Im Ringen um das Atomabkommen mit dem Iran hat der CDU-Außenpolitiker Roderich Kiesewetter den USA vorgeworfen, den Zusammenhalt des Westens zu zerstören. Die USA hätten die internationalen Regelwerke verlassen, sagte der Obmann im Auswärtigen Ausschuss des Bundestages am Montag im „Inforadio“ vom RBB. US-Präsident Donald Trump schere sich überhaupt nicht um außenpolitische Wirkungen, „sondern sieht die Verbündeten in Israel, Saudi-Arabien und der eigenen Wirtschaft“. Dem müsse man konsequent selbstbewusste europäische Politik entgegensetzen.
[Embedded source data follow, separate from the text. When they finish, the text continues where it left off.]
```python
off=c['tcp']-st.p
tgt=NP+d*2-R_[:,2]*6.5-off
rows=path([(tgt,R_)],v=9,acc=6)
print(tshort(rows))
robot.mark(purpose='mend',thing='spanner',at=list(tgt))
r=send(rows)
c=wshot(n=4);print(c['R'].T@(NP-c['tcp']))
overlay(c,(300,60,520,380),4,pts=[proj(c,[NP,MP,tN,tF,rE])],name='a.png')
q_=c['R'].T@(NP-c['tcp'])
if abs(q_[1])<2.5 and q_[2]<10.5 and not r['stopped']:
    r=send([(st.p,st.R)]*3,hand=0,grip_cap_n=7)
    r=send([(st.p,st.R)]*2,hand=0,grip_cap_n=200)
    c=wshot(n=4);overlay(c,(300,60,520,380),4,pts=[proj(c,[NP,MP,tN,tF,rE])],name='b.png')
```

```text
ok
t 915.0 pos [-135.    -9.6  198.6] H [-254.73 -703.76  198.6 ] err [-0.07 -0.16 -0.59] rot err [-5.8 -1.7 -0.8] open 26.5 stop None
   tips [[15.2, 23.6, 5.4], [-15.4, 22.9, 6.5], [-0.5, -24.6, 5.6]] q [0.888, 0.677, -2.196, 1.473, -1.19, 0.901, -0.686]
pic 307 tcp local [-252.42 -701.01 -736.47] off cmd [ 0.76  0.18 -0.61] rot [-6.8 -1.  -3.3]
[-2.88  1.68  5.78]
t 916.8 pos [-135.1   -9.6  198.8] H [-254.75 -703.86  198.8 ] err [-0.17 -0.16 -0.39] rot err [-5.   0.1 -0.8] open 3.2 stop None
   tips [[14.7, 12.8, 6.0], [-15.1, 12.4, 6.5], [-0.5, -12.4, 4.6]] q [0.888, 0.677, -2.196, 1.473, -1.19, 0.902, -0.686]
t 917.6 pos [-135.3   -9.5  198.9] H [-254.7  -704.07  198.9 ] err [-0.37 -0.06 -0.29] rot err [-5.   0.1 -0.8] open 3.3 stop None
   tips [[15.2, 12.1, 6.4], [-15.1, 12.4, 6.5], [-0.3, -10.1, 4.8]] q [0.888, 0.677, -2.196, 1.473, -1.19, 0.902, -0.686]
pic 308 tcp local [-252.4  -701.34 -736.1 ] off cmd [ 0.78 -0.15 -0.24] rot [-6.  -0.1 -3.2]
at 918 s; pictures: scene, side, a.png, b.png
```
Auch die Sanktions-Drohungen der USA gegen Unternehmen, die im Iran Geschäfte machen, dürfe man sich nicht gefallen lassen, so Kiesewetter. Er schlug „Ausfallbürgschaften oder staatliche Finanzierungsmöglichkeiten“ vor und deutete an, dass man europäischen Firmen wie schon einmal Ende der 90er Jahre verbieten könnte, US-Sanktionsvorschriften zu befolgen. „Ich glaube, dass unsere Wirtschaft eine Rückendeckung aus dem Bundestag braucht, damit wir im Iran vertragstreu bleiben können. Mir geht es auch um die regelbasierte internationale Ordnung, dazu gehören auch Wirtschaftsverträge.“ Es gehe aber vor allem darum, „dass der Iran nicht ins Chaos stürzt“ und die gemäßigte Regierung an der Macht bleibe, so Kiesewetter. Das erreiche man am besten über wirtschaftlichen Druck.